Sujet : Re: Incompleteness of Cantor's enumeration of the rational numbers (extra-ordinary)
De : james.g.burns (at) *nospam* att.net (Jim Burns)
Groupes : sci.mathDate : 18. Jan 2025, 00:08:41
Autres entêtes
Organisation : A noiseless patient Spider
Message-ID : <717d95ac-9342-448a-822d-793bdd08abb9@att.net>
References : 1 2 3 4 5 6 7 8 9 10 11 12 13 14 15 16 17 18 19 20 21 22 23 24 25
User-Agent : Mozilla Thunderbird
On 1/17/2025 2:40 PM, WM wrote:
Am 17.01.2025 um 17:53 schrieb Jim Burns:
On 1/17/2025 4:08 AM, WM wrote:
On 16.01.2025 23:22, Jim Burns wrote:
Nowhere,
among what appears and
among what doesn't appear,
is there finite ω-1 and infinite (ω-1)+1
>
So it appears because ω and ω-1 are dark.
>
We never see ω and ω-1
We see descriptions of ω and ω-1
That is sufficient for knowledge of ω and ω-1
>
Dark numbers cannot be seen,
if you understand by that phrase
be put in a FISON.
Definitions can be seen.
Finite sequences of claims, each claim of which
is true.or.not.first.false
can be seen.
----
The finite extends
much further than you (WM) think it does.

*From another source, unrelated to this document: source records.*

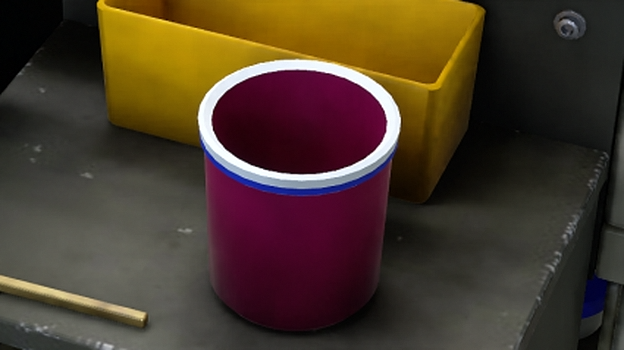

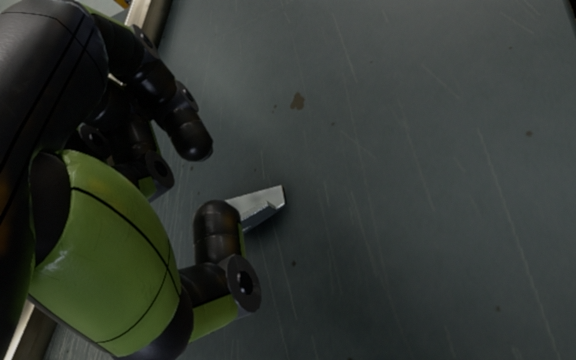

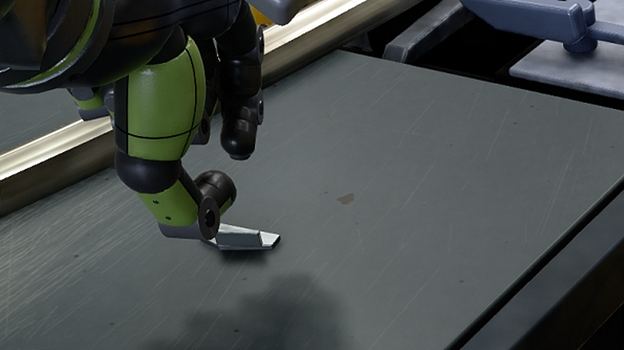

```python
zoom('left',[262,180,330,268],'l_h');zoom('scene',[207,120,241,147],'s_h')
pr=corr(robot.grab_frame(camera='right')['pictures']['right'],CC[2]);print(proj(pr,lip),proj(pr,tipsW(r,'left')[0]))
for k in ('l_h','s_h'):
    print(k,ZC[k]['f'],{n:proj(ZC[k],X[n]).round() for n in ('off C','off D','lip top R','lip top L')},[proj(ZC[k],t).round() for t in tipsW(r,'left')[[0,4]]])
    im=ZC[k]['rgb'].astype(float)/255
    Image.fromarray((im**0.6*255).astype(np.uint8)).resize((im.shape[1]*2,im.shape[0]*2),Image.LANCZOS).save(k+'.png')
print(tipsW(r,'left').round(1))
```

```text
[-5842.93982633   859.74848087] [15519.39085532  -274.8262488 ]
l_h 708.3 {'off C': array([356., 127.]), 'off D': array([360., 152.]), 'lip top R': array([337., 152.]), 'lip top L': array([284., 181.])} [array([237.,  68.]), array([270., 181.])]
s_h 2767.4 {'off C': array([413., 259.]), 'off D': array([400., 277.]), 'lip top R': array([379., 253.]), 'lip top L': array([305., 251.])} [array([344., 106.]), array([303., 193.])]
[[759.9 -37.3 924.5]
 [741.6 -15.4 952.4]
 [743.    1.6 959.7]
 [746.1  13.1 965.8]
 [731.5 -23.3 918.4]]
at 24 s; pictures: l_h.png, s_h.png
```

Infinitely further than you think it does.
A non.0 ordinal k for which
it and each of its non.0 priors j < k
have immediate predecessors k-1 and j-1
is
a finite ordinal.
No finite ordinal has
an infinite immediate successor.
It becomes clear why,
if we go to the definition.
If k is finite, then
each in (0,k] has an immediate predecessor.
If k+1 is finite, then
each in (0,k+1] has an immediate predecessor.
(0,k+1] = (0,k]∪{k+1}
k+1 has an immediate predecessor k
and
everything else in (0,k+1] (that is, in (0,k])
has an immediate predecessor
if k is finite.
You (WM) introduce
negative cardinality (darkᵂᴹ numbers)
in an attempt to fit these claims together.
>
No, I don't.
I'm willing to believe that
you didn't intend to introduce negative cardinality.
Nonetheless, you did.
A potentiallyᵂᴹ infinite set is larger.than.any.finite.
An actuallyᵂᴹ infinite set A isn't potentially infinite.
It isn't larger.than.any.finite.
There is a larger finite set F.
Actuallyᵂᴹ infinite A has
a potentiallyᵂᴹ infinite subset P
larger.than.any.finite, larger than F, specifically.